The provisions of the Act of Association were so heavily weighted against Mary that she stood absolutely no chance of acquittal even if it had
not been quite clear to all and sundry that her case had been pre-judged. Indeed Cecil mentioned calmly to Shrewsbury that if his health really did prevent him from attending, he ought to authorize Cecil in advance to deliver his (Shrewsbury’s) opinion of Mary’s guilt.
5
It was of no avail for Châteauneuf, the French ambassador, to plead with Elizabeth for Mary at least to have counsel to defend her on what was a capital charge: Elizabeth told him sharply that she did not need advice from strangers on how to manage her own business. At the forthcoming trial, therefore, Mary was to be allowed neither counsel nor witnesses in her defence; she was not even to be allowed a secretary or amanuensis to help her prepare her own case – her own secretaries being of course still in prison in London. She was to be left quite alone, a sick woman and a foreigner, who knew nothing of England, its laws, or customs, and had only begun to learn its language comparatively late in life, to conduct and manage her own defence against the best legal brains in the country. These eminent lawyers on the other hand were not even to be put to the simple task of bringing witnesses for the prosecution for none was to be called.

Yet, curiously enough, by the standards of the sixteenth century the innate injustice of the trial of Mary Queen of Scots lay not so much in its arrangements – the accused was never allowed counsel at an English treason trial at this date, and the barbarity of the Scottish treason trials has been sufficiently commented upon

– as in the fact that the trial took place at all. How, indeed, could it ever be legal for Mary as sovereign, the queen of a foreign country, to be tried for treason, when she was in no sense one of Elizabeth’s subjects? In 1586 the sovereignty of a ruler was taken extremely seriously with regard to his own subjects – how much more difficult then was it to try and execute one who was actually or had been the sovereign of another country? Elizabeth herself was the first to perceive the dangers for the future of pulling down any monarch to the rank where he or she could be punished like any other subject – let alone the monarch of another country. If Mary had partaken in treasonable activities in England where in any case she was a prisoner, held against her will – the correct remedy (although of course it was never considered) was surely to expel her from the country. The mere judicial proceedings for trying a sovereign presented enormous difficulties by English common law. In England it was the foundation-stone of justice that every man had a right to be tried by his peers; Mary being a queen had no peers in England except Elizabeth herself. Neither privy councillors nor earls nor barons gathered together in no matter what profusion could be said to be the equals of one who was an anointed queen.

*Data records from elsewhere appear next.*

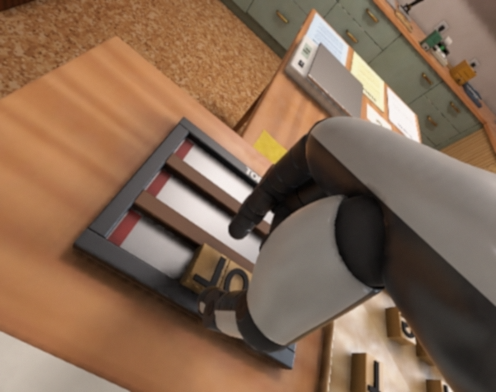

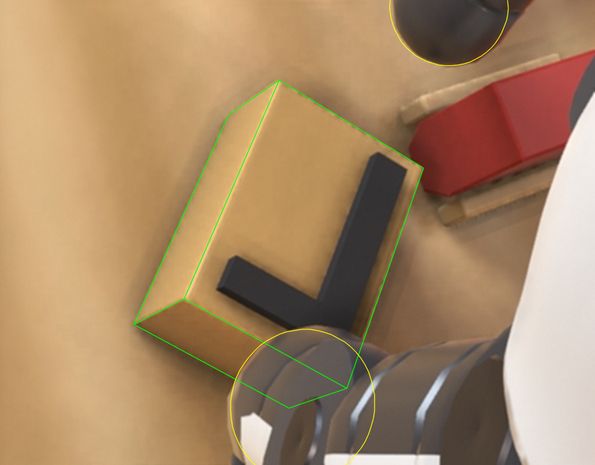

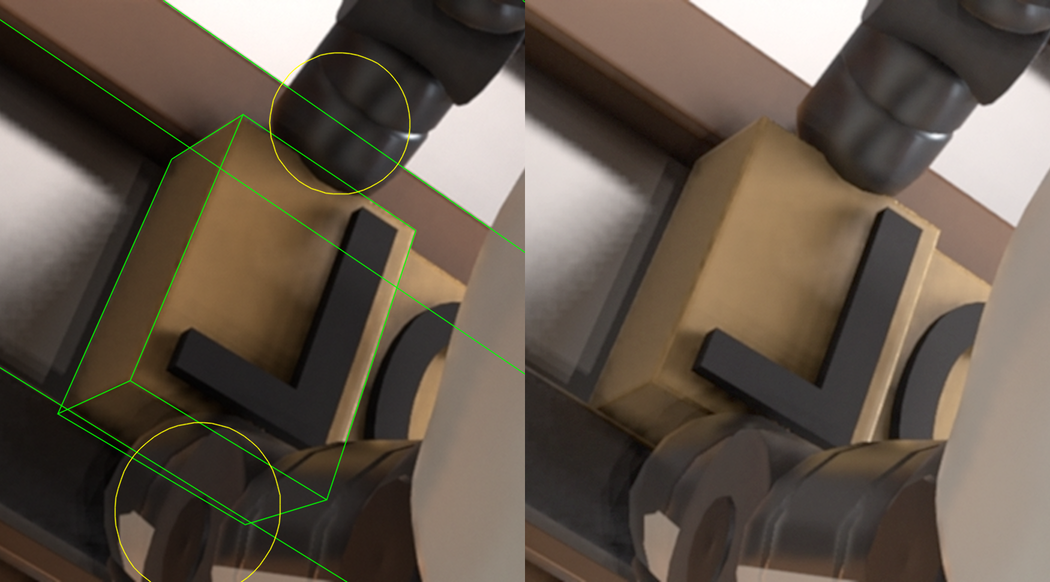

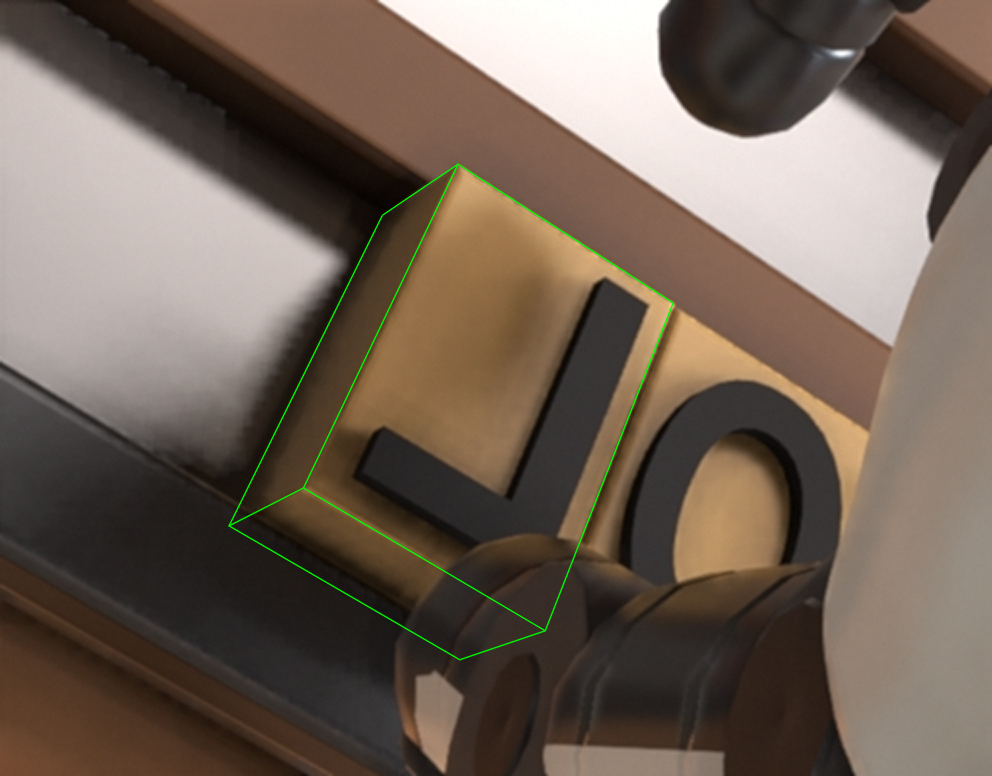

As the English lawyers pondered these questions, it was even suggested that the old claims of England to feudal suzerainty over Scotland (last used by Henry
VIII
to justify his depredations) might be brought out again, dusted over and employed to prove that Mary was Elizabeth’s subject and as such capable of both treason against her, and of trial by English law. In the end the line of proceedings taken consisted of a long narration of circumstances ranging down from ancient times – some of them very ancient indeed – when it had been considered suitable for one sovereign to try another for treason done within their state. The most recent case cited was that of Conradin, last of the Hohenstaufen, who, four centuries earlier, had been beheaded by the papal nominee for his father’s thrones, Charles, duke of Anjou, after being captured in battle and subjected to a form of treason trial. But the two cases were hardly comparable, as Mary had certainly not been captured in battle, and in any case was utterly ignorant of the laws of England, a country in which she had never been permitted to live at liberty.